While EPA’s proposal requires each state to meet rate-based CO2 emissions performance goals by setting emissions standards for affected electric generating units and possibly through other enforceable measures, the proposal offers states a significant amount of compliance flexibility. Each state can factor in a range of state-specific considerations in defining the form of the standard and in allocating the standard to individual sources. In doing so, states can develop strategies to minimize costs and account for factors such as reliability and remaining useful life. Key areas of flexibility are as follows:

  • While EPA contemplates four specific building blocks in setting the state compliance goals, states are permitted to make use of the full set of emissions reductions opportunities that reduce emissions at electric generating units. This includes combined heat and power (CHP) that reduces emissions at affected electric generating units.
  • States can choose their preferred form of standard, either the rate-based performance goal or an equivalent mass-based standard. Either type of standard can be used in combination with existing and/or new state policies that can also help lower emissions and support compliance under a “portfolio approach.” Using either type of standard, states can design flexible compliance programs that will encourage low-cost solutions.
  • States have the option of complying on their own, or in coordination with other states under a multi-state approach. A multi-state program can help further lower costs by spurring the most economical mitigation options across a wider compliance region.
  • EPA offers states extra time to prepare their plans. While initial state plans are due by June 30, 2016 for all states (13 months after the final rule is issued), those choosing to implement the standards on their own can have until June 30, 2017 to get the needed legislation and/or rules in place. States committed to implementation through a multi-state approach can get an additional year to submit a final plan.
  • EPA grants states (and covered sources) a long lead-time to prepare for compliance. States must achieve an interim (cumulative) standard over the 2020-2029 compliance period and the final standard must be met by 2030 and thereafter. This long compliance horizon allows for investments in energy efficiency and new lower-emitting generating capacity and permits orderly reductions in higher-emitting electric generation.
  • For states and utilities that have acted early to reduce their carbon emissions, EPA proposes to allow emissions reductions from existing renewable energy programs to count towards compliance during the performance period. In addition, the EPA proposes to allow other actions taken after the date of the proposed rule and that yield emissions reductions during the performance period to count towards compliance. This includes newly implemented actions that result from existing state requirements, programs and measures.

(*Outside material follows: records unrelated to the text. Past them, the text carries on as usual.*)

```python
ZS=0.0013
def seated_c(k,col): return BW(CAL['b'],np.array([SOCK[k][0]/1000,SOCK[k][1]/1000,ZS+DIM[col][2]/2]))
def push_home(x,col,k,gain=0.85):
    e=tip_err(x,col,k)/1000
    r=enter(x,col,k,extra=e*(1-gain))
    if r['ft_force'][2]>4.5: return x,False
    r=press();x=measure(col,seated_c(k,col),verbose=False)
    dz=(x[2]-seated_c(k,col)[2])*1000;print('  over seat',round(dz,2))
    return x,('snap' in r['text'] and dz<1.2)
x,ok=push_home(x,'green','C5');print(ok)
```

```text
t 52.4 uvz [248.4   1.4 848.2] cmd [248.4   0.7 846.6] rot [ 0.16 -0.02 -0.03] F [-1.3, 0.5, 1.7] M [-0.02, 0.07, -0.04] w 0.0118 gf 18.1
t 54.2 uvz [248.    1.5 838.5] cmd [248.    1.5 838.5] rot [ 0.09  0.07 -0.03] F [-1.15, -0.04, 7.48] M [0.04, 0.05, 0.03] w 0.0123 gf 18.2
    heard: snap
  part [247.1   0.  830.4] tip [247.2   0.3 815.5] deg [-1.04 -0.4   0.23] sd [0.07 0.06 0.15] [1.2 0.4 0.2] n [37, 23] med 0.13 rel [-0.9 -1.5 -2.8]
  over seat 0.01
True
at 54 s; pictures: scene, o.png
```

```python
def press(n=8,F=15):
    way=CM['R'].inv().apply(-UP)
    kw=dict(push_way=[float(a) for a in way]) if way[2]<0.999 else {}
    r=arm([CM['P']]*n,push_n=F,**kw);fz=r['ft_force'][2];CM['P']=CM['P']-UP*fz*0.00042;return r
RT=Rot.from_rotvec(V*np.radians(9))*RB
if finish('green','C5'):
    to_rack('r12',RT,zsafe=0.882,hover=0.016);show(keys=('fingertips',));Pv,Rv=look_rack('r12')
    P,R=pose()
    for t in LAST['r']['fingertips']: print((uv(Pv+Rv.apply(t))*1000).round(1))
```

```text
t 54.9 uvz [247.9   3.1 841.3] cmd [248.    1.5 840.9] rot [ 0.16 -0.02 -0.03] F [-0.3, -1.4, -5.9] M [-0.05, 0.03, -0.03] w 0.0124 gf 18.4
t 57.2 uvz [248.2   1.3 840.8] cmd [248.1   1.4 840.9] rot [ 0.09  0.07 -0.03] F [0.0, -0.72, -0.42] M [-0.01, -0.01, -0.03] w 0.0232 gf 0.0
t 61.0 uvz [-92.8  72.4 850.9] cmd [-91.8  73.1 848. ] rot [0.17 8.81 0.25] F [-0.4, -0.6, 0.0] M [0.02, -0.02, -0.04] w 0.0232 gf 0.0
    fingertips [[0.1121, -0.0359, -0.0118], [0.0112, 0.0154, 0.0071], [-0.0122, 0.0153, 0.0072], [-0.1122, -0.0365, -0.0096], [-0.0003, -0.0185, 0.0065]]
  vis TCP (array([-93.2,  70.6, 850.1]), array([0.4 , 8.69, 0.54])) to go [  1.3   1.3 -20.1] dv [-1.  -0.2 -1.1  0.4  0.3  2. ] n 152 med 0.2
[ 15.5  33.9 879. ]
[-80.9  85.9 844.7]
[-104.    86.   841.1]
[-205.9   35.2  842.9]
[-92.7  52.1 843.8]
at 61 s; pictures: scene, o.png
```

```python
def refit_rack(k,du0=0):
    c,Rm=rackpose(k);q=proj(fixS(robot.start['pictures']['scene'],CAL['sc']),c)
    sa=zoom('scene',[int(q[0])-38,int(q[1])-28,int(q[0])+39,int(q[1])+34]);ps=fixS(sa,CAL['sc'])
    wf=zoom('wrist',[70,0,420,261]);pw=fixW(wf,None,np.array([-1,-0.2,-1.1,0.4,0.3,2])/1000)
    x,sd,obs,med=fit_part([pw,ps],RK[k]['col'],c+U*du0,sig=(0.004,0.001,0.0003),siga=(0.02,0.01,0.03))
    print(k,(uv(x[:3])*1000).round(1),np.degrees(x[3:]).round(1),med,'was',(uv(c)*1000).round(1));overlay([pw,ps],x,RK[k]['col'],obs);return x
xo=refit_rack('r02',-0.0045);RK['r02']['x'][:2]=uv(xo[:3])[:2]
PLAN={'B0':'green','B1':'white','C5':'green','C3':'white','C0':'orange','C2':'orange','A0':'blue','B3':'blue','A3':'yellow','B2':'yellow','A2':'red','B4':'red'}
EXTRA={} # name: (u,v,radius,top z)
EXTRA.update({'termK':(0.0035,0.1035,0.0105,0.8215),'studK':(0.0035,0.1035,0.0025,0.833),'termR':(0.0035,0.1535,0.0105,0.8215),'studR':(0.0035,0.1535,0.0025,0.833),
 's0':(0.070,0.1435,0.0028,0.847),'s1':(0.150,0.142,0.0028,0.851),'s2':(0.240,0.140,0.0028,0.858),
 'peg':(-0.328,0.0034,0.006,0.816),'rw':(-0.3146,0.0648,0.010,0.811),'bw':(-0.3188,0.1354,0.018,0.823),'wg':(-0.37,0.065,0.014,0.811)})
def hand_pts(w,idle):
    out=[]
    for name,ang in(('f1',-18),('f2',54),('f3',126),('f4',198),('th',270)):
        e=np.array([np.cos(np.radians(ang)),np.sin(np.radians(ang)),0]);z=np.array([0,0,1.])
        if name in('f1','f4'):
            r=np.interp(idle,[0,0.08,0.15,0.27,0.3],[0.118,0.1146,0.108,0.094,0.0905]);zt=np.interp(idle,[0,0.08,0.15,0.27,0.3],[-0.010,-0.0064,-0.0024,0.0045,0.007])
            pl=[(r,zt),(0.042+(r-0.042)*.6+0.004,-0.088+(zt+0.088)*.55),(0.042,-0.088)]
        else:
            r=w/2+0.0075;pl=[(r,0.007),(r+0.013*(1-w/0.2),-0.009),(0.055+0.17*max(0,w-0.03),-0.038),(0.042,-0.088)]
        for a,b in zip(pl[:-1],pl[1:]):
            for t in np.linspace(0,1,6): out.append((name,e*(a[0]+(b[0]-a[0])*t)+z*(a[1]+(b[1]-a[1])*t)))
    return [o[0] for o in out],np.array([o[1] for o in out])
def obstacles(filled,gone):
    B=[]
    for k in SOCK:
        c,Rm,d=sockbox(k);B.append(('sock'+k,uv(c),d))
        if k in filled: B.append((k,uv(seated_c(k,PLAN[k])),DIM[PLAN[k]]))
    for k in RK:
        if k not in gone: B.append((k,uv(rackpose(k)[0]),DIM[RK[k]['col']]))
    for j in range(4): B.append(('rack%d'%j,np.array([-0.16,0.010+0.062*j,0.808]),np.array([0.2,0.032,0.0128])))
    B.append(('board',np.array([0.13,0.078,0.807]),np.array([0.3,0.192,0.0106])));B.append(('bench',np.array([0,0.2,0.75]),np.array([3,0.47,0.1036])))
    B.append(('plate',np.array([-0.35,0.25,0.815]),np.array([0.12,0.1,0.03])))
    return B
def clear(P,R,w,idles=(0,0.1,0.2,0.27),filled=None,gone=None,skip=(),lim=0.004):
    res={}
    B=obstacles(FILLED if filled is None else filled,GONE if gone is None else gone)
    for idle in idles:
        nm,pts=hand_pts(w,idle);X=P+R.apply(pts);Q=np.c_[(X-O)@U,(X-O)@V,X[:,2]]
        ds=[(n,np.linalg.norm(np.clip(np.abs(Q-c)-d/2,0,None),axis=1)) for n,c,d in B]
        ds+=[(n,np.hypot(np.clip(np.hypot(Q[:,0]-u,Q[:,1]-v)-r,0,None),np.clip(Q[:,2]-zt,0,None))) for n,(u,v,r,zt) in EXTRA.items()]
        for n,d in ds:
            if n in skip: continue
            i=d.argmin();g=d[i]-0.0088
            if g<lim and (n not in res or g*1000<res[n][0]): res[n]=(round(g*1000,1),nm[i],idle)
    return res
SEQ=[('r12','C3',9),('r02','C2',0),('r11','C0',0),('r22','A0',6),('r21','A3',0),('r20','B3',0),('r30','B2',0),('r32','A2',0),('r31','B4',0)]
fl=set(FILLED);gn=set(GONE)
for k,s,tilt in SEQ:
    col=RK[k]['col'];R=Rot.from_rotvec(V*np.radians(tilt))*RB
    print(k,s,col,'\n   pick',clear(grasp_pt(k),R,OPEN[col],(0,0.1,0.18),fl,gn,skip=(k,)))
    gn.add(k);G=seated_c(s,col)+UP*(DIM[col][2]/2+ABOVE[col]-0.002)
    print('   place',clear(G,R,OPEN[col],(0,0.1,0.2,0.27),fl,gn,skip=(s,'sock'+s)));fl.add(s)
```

Some topics to watch from an effectiveness standpoint include the following:

  • How is double counting addressed under a rate-based approach for both energy efficiency and renewable energy?
  • Is early action credit granted for emissions reductions achieved prior to the compliance period? EPA is proposing NOT to grant such credit, but is taking comment on doing so.
  • How is the 8-year review cycle called for under 111(b)(1)(B) treated in the 111(d) context?
  • Is it better to have more emissions reductions (30 percent from 2005 levels) by 2030, as proposed, or a less aggressive standard (roughly 25 percent below 2005 levels) by 2025?